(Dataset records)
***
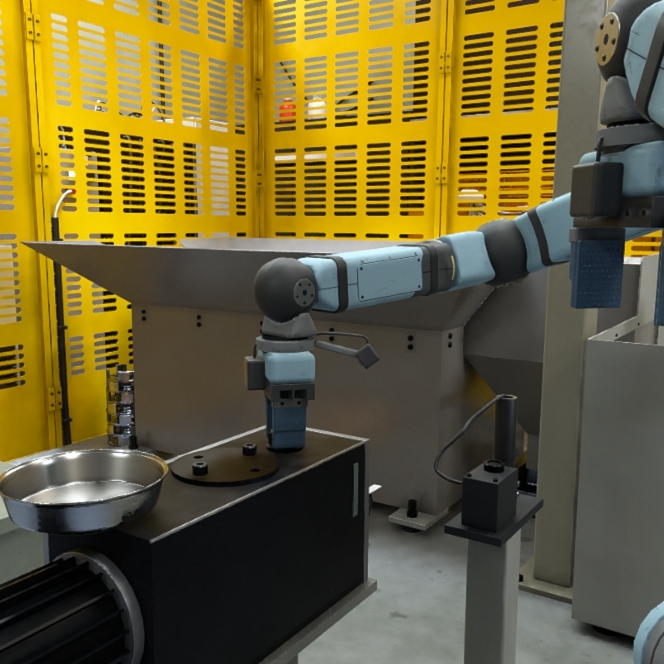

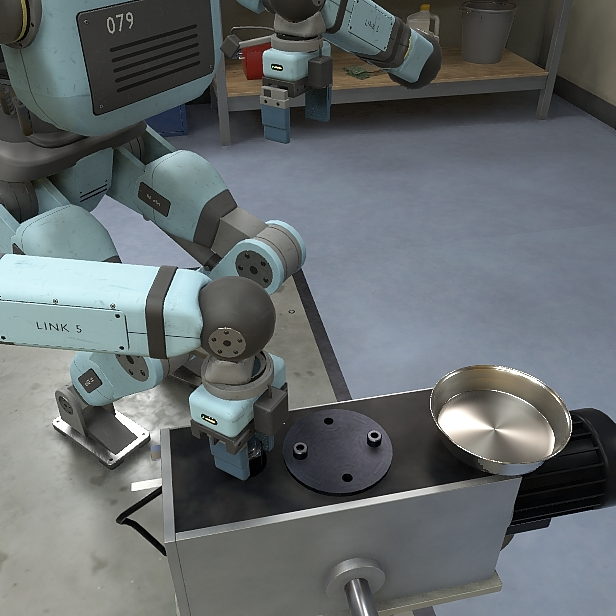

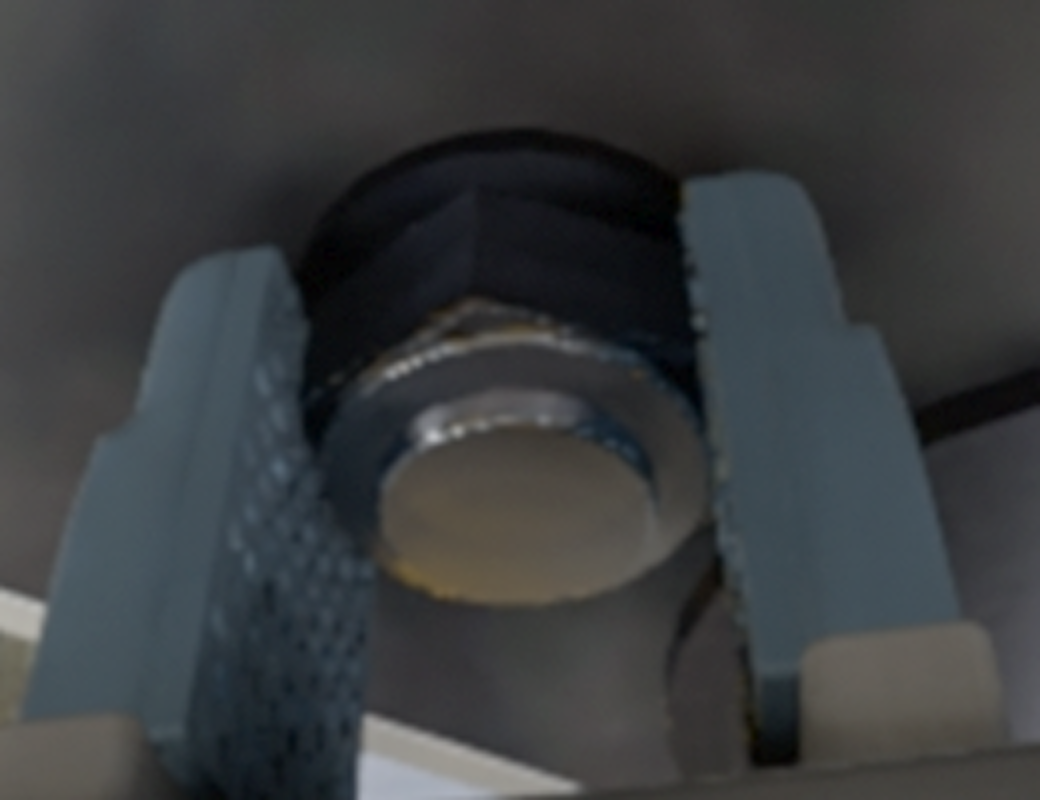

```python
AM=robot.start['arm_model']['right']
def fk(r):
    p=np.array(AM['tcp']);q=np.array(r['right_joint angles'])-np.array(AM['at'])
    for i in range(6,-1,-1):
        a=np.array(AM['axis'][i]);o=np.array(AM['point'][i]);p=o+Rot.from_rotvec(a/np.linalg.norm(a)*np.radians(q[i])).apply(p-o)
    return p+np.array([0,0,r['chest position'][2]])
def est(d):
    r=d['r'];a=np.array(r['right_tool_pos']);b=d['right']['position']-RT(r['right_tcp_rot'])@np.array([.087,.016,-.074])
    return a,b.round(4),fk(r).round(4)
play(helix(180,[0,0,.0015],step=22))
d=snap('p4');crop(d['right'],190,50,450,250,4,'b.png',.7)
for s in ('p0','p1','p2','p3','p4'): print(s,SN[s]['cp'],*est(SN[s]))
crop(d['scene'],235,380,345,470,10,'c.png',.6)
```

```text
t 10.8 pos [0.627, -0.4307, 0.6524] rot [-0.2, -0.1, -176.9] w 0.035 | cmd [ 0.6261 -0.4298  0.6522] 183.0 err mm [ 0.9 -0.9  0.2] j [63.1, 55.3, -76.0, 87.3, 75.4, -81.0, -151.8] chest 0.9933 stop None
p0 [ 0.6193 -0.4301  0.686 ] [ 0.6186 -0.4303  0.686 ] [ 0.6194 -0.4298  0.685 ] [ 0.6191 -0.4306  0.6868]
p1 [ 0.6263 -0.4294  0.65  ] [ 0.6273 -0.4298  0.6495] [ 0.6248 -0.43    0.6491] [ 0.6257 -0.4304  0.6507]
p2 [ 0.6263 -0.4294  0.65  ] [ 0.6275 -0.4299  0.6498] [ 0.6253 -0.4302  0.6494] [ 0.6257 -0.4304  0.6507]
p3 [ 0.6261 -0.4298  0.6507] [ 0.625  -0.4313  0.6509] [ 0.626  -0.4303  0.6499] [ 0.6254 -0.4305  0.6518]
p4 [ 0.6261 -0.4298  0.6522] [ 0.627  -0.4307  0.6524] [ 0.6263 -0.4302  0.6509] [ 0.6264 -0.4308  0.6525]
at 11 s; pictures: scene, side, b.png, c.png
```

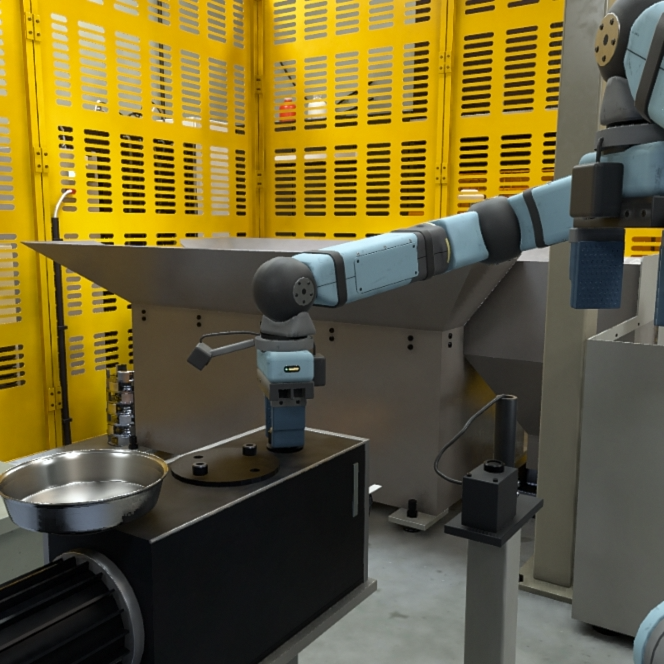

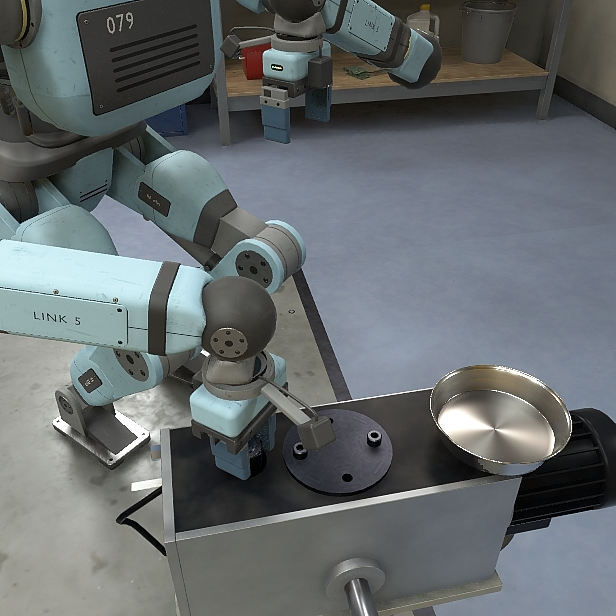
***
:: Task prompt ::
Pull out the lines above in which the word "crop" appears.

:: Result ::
d=snap('p4');crop(d['right'],190,50,450,250,4,'b.png',.7)
crop(d['scene'],235,380,345,470,10,'c.png',.6)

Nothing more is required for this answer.